Building an AEO Playbook a Client Will Actually Approve
The pitch that lands is not "add AEO to the retainer," it is a specific, scoped plan the client can picture in their own content. Start with a citation audit: pick the 15 to 25 questions a client's real buyers ask, then check whether ChatGPT, AI Overviews, and Perplexity currently cite the client at all for those questions, a competitor instead, or nothing recognizable as the client's brand. That audit becomes the baseline and the proof point every later report compares against.
From there, the work splits into three lanes that map cleanly to a scope of work. Content lane: rewrite or create the pages that answer those audited questions directly, with the answer in the first two sentences, not buried under three paragraphs of preamble. Structure lane: implement FAQPage, Article, and DefinedTerm schema so those answers are machine-readable, not just human-readable. Authority lane: build the entity signals, consistent business information, cited sources, clear author and organization schema, that answer engines weight when deciding a source is trustworthy enough to quote.
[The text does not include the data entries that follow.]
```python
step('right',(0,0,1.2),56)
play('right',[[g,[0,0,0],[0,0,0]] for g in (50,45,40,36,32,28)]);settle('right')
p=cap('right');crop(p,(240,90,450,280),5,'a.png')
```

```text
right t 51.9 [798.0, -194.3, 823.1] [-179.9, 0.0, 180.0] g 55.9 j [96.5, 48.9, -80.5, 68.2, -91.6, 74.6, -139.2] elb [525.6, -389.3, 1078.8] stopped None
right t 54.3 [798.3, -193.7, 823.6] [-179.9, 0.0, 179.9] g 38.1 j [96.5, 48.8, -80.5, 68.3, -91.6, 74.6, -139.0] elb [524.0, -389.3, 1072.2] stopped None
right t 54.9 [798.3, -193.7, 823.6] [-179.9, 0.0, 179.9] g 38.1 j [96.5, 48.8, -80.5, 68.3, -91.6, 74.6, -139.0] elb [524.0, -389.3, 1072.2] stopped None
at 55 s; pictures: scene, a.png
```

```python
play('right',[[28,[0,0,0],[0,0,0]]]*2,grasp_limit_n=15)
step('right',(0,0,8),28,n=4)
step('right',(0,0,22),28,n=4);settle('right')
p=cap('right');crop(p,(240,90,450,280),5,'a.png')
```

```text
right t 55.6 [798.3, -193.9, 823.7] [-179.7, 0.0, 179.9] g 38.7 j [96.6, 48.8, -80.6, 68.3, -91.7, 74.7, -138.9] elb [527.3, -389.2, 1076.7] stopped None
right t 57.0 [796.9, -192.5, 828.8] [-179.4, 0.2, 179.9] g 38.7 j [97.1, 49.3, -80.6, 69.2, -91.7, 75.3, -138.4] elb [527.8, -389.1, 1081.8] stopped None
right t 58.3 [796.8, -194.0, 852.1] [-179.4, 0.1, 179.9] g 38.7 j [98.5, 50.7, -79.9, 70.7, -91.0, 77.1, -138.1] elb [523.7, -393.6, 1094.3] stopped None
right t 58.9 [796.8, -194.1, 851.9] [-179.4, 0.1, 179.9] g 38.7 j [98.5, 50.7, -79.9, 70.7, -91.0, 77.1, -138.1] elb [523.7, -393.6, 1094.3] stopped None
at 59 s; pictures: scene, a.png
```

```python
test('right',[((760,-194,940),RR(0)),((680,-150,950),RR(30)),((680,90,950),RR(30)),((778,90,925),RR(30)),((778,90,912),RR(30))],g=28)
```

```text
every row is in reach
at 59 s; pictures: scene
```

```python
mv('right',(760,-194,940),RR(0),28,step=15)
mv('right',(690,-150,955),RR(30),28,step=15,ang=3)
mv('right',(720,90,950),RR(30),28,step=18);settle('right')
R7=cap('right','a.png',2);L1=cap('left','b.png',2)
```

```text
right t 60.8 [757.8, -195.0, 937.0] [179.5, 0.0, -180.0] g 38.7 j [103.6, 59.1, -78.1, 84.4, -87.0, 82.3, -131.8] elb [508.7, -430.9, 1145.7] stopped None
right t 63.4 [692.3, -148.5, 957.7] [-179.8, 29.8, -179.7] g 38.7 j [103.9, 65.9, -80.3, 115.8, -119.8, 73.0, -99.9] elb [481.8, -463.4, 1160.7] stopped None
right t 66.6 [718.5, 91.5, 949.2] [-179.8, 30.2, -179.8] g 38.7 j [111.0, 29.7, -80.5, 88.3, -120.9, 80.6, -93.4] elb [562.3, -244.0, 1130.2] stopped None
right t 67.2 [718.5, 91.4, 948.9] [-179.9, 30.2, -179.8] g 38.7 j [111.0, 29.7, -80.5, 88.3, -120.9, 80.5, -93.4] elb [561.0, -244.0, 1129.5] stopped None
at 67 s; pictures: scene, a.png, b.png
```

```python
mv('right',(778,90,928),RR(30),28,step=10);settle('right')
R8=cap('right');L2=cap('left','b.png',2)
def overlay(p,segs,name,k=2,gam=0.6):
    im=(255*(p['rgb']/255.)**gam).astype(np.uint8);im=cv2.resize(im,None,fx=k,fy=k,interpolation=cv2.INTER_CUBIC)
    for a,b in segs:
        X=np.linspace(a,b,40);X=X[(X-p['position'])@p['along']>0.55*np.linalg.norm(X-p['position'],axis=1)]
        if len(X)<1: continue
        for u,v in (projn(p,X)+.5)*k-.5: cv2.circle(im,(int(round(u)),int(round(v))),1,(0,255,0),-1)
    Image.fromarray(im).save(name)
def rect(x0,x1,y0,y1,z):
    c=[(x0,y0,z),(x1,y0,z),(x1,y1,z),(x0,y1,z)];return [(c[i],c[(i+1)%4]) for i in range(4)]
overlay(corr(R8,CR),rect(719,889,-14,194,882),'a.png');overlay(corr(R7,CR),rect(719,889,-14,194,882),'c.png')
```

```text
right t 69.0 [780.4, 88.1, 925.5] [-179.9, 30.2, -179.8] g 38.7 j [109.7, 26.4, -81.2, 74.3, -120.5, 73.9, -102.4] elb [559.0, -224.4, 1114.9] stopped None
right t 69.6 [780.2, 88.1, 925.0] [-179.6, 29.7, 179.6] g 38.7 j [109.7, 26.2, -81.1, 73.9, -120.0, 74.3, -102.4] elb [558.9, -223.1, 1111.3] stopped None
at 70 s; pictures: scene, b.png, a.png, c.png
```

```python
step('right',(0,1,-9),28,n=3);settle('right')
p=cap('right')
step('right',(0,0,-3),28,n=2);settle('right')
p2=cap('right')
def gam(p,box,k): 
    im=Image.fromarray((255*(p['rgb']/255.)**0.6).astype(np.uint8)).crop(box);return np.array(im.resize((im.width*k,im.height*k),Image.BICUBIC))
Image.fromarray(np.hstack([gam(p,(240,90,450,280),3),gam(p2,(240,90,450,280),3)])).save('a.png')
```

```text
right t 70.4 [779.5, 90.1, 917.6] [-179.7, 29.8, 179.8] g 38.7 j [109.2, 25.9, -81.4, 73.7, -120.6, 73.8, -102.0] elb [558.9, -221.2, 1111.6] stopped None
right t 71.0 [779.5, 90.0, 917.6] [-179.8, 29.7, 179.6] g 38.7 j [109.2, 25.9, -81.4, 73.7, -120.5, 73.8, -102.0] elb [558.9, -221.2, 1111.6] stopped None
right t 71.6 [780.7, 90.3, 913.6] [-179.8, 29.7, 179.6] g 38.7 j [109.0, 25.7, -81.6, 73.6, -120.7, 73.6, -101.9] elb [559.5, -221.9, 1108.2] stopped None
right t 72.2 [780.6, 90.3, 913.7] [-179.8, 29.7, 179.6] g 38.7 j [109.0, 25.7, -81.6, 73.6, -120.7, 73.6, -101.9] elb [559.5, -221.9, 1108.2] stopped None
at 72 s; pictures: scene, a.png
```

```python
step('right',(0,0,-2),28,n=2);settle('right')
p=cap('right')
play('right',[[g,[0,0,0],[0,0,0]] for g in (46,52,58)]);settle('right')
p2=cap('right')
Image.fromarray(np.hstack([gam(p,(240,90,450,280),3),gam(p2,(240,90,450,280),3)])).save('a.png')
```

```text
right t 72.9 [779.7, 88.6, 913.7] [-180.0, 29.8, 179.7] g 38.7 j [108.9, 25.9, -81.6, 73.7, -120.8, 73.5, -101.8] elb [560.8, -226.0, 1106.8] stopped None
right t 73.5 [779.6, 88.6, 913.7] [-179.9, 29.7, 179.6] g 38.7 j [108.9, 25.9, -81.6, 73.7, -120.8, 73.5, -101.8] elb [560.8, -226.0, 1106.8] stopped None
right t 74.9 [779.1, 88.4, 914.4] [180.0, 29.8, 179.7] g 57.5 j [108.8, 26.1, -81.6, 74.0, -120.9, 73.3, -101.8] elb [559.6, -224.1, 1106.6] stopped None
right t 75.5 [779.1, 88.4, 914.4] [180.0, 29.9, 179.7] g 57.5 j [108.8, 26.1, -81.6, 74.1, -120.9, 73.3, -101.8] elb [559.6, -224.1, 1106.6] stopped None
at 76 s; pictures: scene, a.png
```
- Citation audit: baseline which target questions currently surface the client, a competitor, or nobody
- Content lane: answer-first rewrites for the highest-value questions from that audit
- Structure lane: FAQPage, Article, and DefinedTerm schema implemented and validated
- Authority lane: consistent entity signals and citable sources across the site
Common Mistakes Agencies Make Pitching AEO
The most common mistake is treating AEO as a checkbox, adding a paragraph of FAQ schema to an existing page and calling the work done. Schema without an answer-first rewrite underneath it rarely earns a citation, because the model is evaluating the substance of the answer, not just the markup wrapped around it. The fix is sequencing the content lane before the structure lane, not the other way around.
The second mistake is promising click volume. AEO's value is showing up as the trusted answer when a prospect is still forming the question, which is upstream of the click-driven metrics most client reports are built around. Set the expectation early: this channel builds brand presence at the moment of research, and its downstream effect often shows up as branded search lift or direct traffic weeks later, not as a line item in this month's conversion report.